Attack transport ship in United States Navy

USS Bowie (APA-137) was a ship in service with the United States Navy from 1944 to 1946. She was scrapped in 1973.

== History ==
Bowie (APA-137) was laid down on 28 August 1944 at Wilmington, Los Angeles, by the California Shipbuilding Corp. under a United States Maritime Commission contract (MCV hull 53); launched on 31 October 1944; sponsored by Mrs. J. Shaw; delivered to the Navy on 21 December 1944: and commissioned on 23 December 1944 at Terminal Island, California.

Outfitting, shakedown, and amphibious training occupied Bowie until the second week in February 1945. After post-shakedown availability at Terminal Island, she loaded cargo at the Naval Supply Depot, Oakland, California, and set sail on 20 February for the Mariana Islands. She made a refueling stop at Eniwetok in the Marshalls before arriving at Guam on 10 March. The attack transport completed cargo operations there on 16 March and then moved to Saipan on the 17th to embark casualties. She put to sea for Hawaii that same day and entered Pearl Harbor on 27 March. The ship conducted local operations in Hawaiian waters and engaged in upkeep in Pearl Harbor until mid-April. At that time, she began combat loading elements of the 10th Army bound for duty in the Okinawa campaign.

Bowie stood out of Pearl Harbor on 17 April in a convoy. She arrived off the Hagushi beaches on Okinawa on 10 May. The troops went ashore immediately, and the attack transport began unloading cargo and taking on casualties. During her stay in the Ryūkyūs, Bowie witnessed a number of air raids but did not come under attack herself. On 15 May, the attack transport left Okinawa in a Hawaii-bound convoy. She made two stops, one at Ulithi and the other at Guam, before arriving back in Pearl Harbor on 3 June. She remained there overnight and, on the 4th, headed for the west coast. Bowie reached San Francisco, California, on 10 June and disembarked the casualties and other passengers. Later in the month, she loaded cargo and took on troops. The ship departed from San Francisco Bay on 17 June to sail across the Pacific Ocean to the Philippines, refuelling at Eniwetok. She arrived at Tacloban, on Leyte, on 9 July and discharged cargo and troops, leaving for Hawaii five days later.

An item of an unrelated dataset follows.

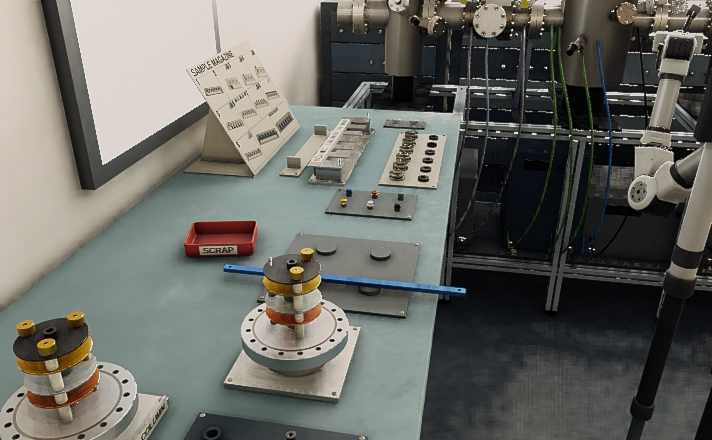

Bowie spent almost two months in the Hawaiian Islands. When not in port at either Pearl Harbor or Honolulu, she conducted rehearsal landings at various locations in the islands. On 1 September, she left Pearl Harbor in a convoy bound ultimately for Japan, taking on fuel and provisions at Saipan from 13 to 16 September, and arrived at Sasebo, Japan, on the 22nd. Her troops went ashore on the 24th, and Bowie cleared Sasebo the next day. She took on boats at Subic Bay on 30 September and then moved to Manila. The attack transport moved to Lingayen Gulf on 2 and 3 October, and embarked troops for occupation service in Japan. She departed Lingayen Gulf in convoy on 9 October, and arrived in Sasebo on the 14th but did not disembark the troops until 18 October. On the 22d, Bowie departed Sasebo for Guam, arriving on the 27th and continuing on the same day, reaching San Diego, California, on 12 November.

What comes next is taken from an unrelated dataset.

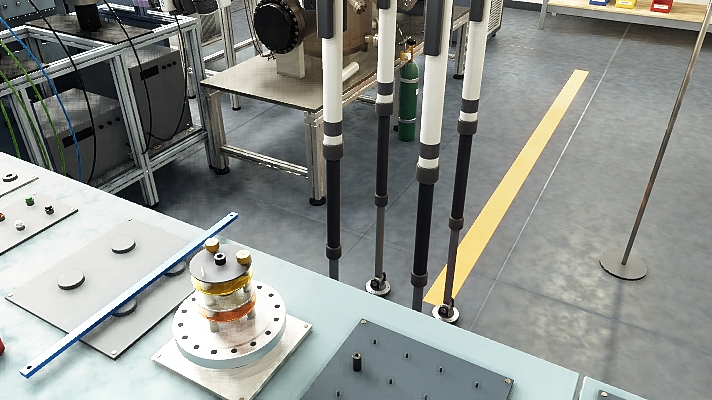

The attack transport made a round-trip voyage from the west coast to Guam and back between 27 November and 27 December bringing veterans of the Pacific theater home to the United States. On 16 January 1946, Bowie departed San Pedro on her way to the U.S. East Coast. Steaming via San Diego and the Panama Canal, she arrived in Norfolk, Virginia, on 4 February, and began preparations for inactivation.

=== Decommissioning and fate ===
On 8 March 1946, Bowie was placed out of commission at Norfolk. She was returned to the Maritime Commission on 14 March 1946, and her name was struck from the Navy list on 28 March 1946. She was berthed with the National Defense Reserve Fleet at James River, Virginia, and remained there until, on 9 April 1973, she was sold to the Union Minerals and Alloys Corporation, New York City, for scrapping.

== Awards ==
Bowie received one battle star for World War II service at Okinawa.